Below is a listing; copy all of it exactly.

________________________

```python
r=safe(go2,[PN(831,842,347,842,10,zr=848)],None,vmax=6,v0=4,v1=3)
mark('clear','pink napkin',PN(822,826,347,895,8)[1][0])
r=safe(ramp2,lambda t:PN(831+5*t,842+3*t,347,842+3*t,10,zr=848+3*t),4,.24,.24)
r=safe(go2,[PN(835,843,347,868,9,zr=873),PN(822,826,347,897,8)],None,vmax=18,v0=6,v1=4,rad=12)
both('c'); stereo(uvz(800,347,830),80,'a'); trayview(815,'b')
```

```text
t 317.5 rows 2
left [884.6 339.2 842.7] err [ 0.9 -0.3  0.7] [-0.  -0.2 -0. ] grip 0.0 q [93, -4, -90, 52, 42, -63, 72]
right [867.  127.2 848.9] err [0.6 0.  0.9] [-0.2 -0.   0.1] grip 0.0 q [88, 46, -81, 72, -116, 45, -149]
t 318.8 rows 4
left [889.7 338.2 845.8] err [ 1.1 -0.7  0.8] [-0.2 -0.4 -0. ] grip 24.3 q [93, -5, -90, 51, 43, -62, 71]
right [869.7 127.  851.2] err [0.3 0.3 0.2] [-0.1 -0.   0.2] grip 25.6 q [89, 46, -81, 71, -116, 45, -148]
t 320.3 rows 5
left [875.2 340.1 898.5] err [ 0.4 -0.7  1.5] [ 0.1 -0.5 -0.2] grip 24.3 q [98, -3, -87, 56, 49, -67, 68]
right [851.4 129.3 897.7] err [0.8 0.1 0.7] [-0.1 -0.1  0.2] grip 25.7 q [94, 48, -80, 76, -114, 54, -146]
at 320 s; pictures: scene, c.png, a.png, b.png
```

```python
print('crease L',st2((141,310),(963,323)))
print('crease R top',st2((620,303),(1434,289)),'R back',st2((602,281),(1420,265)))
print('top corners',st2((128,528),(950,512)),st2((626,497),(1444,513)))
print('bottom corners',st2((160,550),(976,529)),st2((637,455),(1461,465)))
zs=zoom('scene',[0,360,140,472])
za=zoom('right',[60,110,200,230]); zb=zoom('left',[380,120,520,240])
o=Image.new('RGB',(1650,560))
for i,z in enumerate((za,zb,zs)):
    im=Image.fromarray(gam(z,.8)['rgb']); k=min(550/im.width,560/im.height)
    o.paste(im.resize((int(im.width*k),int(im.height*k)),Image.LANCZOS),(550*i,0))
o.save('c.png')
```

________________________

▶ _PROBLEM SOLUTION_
```python
r=safe(go2,[PN(831,842,347,842,10,zr=848)],None,vmax=6,v0=4,v1=3)
mark('clear','pink napkin',PN(822,826,347,895,8)[1][0])
r=safe(ramp2,lambda t:PN(831+5*t,842+3*t,347,842+3*t,10,zr=848+3*t),4,.24,.24)
r=safe(go2,[PN(835,843,347,868,9,zr=873),PN(822,826,347,897,8)],None,vmax=18,v0=6,v1=4,rad=12)
both('c'); stereo(uvz(800,347,830),80,'a'); trayview(815,'b')
```

```text
t 317.5 rows 2
left [884.6 339.2 842.7] err [ 0.9 -0.3  0.7] [-0.  -0.2 -0. ] grip 0.0 q [93, -4, -90, 52, 42, -63, 72]
right [867.  127.2 848.9] err [0.6 0.  0.9] [-0.2 -0.   0.1] grip 0.0 q [88, 46, -81, 72, -116, 45, -149]
t 318.8 rows 4
left [889.7 338.2 845.8] err [ 1.1 -0.7  0.8] [-0.2 -0.4 -0. ] grip 24.3 q [93, -5, -90, 51, 43, -62, 71]
right [869.7 127.  851.2] err [0.3 0.3 0.2] [-0.1 -0.   0.2] grip 25.6 q [89, 46, -81, 71, -116, 45, -148]
t 320.3 rows 5
left [875.2 340.1 898.5] err [ 0.4 -0.7  1.5] [ 0.1 -0.5 -0.2] grip 24.3 q [98, -3, -87, 56, 49, -67, 68]
right [851.4 129.3 897.7] err [0.8 0.1 0.7] [-0.1 -0.1  0.2] grip 25.7 q [94, 48, -80, 76, -114, 54, -146]
at 320 s; pictures: scene, c.png, a.png, b.png
```

```python
print('crease L',st2((141,310),(963,323)))
print('crease R top',st2((620,303),(1434,289)),'R back',st2((602,281),(1420,265)))
print('top corners',st2((128,528),(950,512)),st2((626,497),(1444,513)))
print('bottom corners',st2((160,550),(976,529)),st2((637,455),(1461,465)))
zs=zoom('scene',[0,360,140,472])
za=zoom('right',[60,110,200,230]); zb=zoom('left',[380,120,520,240])
o=Image.new('RGB',(1650,560))
for i,z in enumerate((za,zb,zs)):
    im=Image.fromarray(gam(z,.8)['rgb']); k=min(550/im.width,560/im.height)
    o.paste(im.resize((int(im.width*k),int(im.height*k)),Image.LANCZOS),(550*i,0))
o.save('c.png')
```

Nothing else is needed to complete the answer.